Government-backed bad banks will essentially transfer troubled assets from public sector banks, which are owned by the government, to bad banks, which are once more owned by the government. When the set of incentives these institutions face is essentially the same, there is no reason to think that a simple transfer of assets from one pocket of the government to another will result in a successful resolution of these bad debts. Public sector banks are run by bureaucrats who may not always be as committed to guaranteeing these lenders’ profitability as private sector banks, which are owned by people who have significant financial incentives to manage them well. In that sense, saving banks through a bad bank accomplishes little to solve the crisis caused by bad loans. Commercial banks that receive a bad bank’s bailout are unlikely to change their methods for the better. After all, the safety net a bad bank offers provides these lenders greater justification to make risky loans, which worsens the bad loan situation.

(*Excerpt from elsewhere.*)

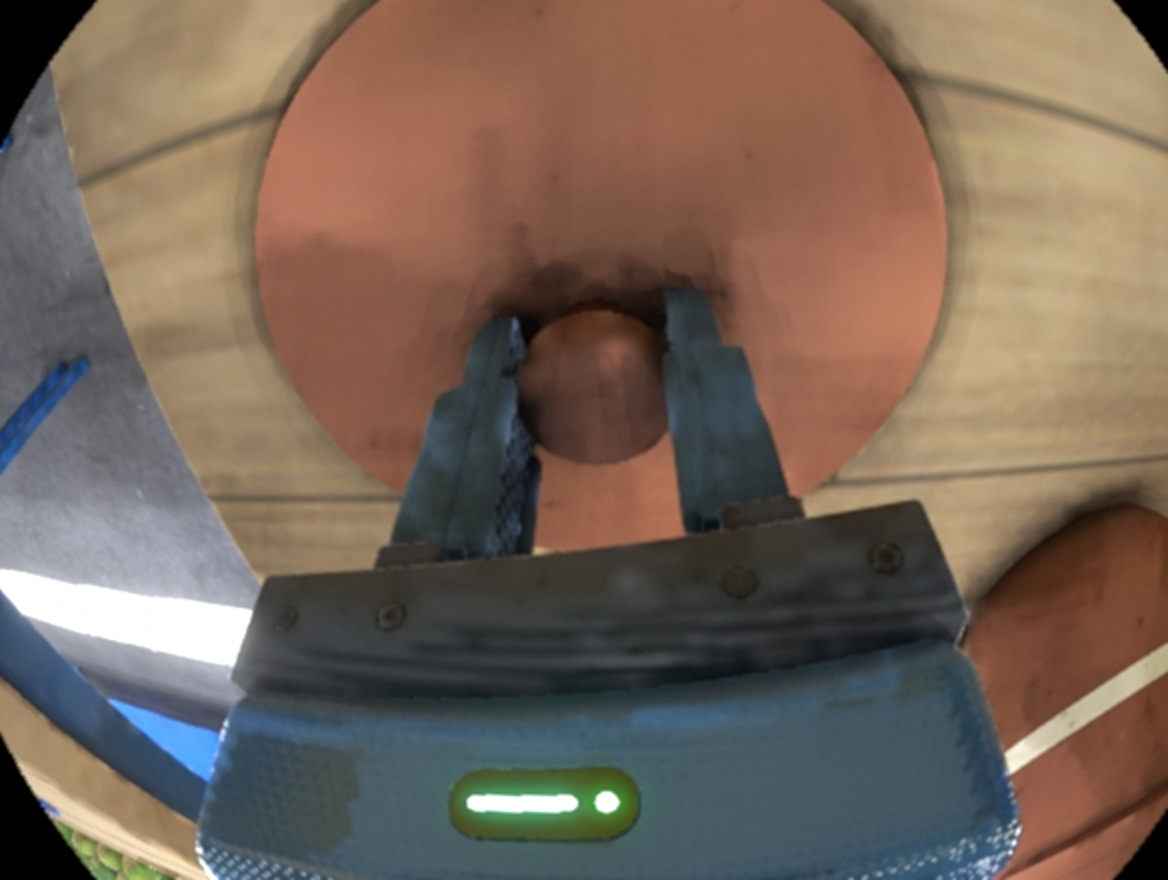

Note: NPA’s are financial institutions’ loans or advances on which the principle and interest have not been repaid for a predetermined amount of time. NPA’s are loans that have stopped bringing in money for the bank, to put it simply.

Recently in News:

The National Asset Reconstruction Company (NARCL) and the India Debt Resolution Company (IDRCL) will take over the first batch of defaulted loans from banks and attempt to settle them, according to a recent announcement from the Ministry of Finance. The condition of Indian banks’ balance sheets has dramatically improved over the past three years, as evidenced by the fact that their Gross Non-Performing Assets (GNPA) ratio fell from a peak of 11.2% in FY18 to 6.9% in Q2FY22. Banks have established NARCL to collect and consolidate stressed assets for later resolution. PSBs will continue to possess 51% of NARCL. IDRCL is a service organization/operational body that will manage the asset and work with market experts and turnaround specialists. A maximum of 49% of the stock will be held by public sector banks (PSBs) and public financial institutions, with the remaining private sector lenders. For Security Receipts (SRs) to be issued by NARCL, which will be purchasing Rs 2 lakh crore in non-performing loans from banks, the government has already pledged sovereign guarantees of Rs 30,600 crore.

Conclusion:

It will be beneficial from the standpoint of a commercial bank struggling with high NPA numbers. This is so that such a bank may quickly get rid of all of its toxic assets, which were eating away at its profits. The position of the bank will further improve if the recovery funds are returned. In the interim, it may resume lending. A bad bank is therefore a fine idea, but the real difficulty is in addressing the underlying structural issues in the financial system and proposing adjustments in line with them. The Government would need to take swift action in resolving the NPA issue, and introduce accountability with lenders. Also implement measures to prevent a repetition of the bad loan cycle in order to pivot towards sustainable lending moving forward.